A su muerte, en 1906, se organizaron funerales multitudinarios, y publicaciones de la época dedicaron números especiales con fotografías y dibujos de Mitre agonizando y de Mitre ya sin vida, por ser necesario registrar la muerte de una figura ilustre. Se acuñaron medallas para entregar en el entierro y se pidió a la familia que donara al Museo Histórico Nacional el chambergo tan famoso como el dueño, que le habían puesto incluso ya de muerto.
Al hombre no le faltan homenajes, y eso que fue un caracterizado hombre de facción, por decirlo suavemente.
 Largo sería hacer un inventario completo de cuántos lugares e instituciones públicas y privadas llevan el nombre del polémico gobernador de Buenos Aires, ya sea por admiración, por obsecuencia o por mera costumbre de imitar.
 Nos llega una inquietud de ciudadanos independientes para cerrar la grieta de esta contradicción abismal de La Nación.

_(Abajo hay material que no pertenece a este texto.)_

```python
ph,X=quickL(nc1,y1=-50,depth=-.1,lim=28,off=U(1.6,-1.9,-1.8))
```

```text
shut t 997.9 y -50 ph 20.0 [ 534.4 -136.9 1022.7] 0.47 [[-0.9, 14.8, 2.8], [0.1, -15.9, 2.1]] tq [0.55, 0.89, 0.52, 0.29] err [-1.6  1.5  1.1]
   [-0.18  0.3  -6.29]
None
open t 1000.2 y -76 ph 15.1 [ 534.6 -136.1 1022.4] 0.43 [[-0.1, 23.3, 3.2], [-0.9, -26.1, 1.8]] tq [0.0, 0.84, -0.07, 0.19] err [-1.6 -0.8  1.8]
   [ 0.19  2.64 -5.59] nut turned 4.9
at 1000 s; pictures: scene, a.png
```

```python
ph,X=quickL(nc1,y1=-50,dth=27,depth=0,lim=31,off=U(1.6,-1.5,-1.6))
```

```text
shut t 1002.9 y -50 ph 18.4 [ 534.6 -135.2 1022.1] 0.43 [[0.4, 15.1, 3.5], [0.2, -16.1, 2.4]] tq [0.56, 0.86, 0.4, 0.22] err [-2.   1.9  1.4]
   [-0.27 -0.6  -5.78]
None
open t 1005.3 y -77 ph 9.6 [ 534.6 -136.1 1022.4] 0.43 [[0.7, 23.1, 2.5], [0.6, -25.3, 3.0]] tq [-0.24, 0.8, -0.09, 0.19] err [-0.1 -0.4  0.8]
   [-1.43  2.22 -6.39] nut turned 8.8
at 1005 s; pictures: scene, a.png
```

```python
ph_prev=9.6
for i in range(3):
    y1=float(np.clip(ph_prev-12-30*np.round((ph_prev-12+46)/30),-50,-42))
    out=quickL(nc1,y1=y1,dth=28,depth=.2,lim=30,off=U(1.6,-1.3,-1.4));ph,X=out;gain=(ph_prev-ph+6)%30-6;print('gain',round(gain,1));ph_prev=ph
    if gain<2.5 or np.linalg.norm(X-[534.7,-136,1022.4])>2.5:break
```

 Proponen cambiar el nombre del Centro Cultural Kirchner por el de Bartolomé Mitre. La placa con el nombre del Secretario de Obras Públicas José López, de que abomina Lopérfido, se cambiaría por la mención a Emilio Mitre, que con su ley de ferrocarriles entregó a los ingleses leguas y leguas de tierra para que la negocien, empequeñeciendo al hombre de las bolsas. En el mismo acto se pondría el nombre de Néstor Kirchner a todos los sitios, calles, plazas, parques, edificios, clubes, bibliotecas, sociedades y vecinales; y su imagen a billetes, monedas, sellos, premios y medallas que hoy recuerdan a Don Bartolo.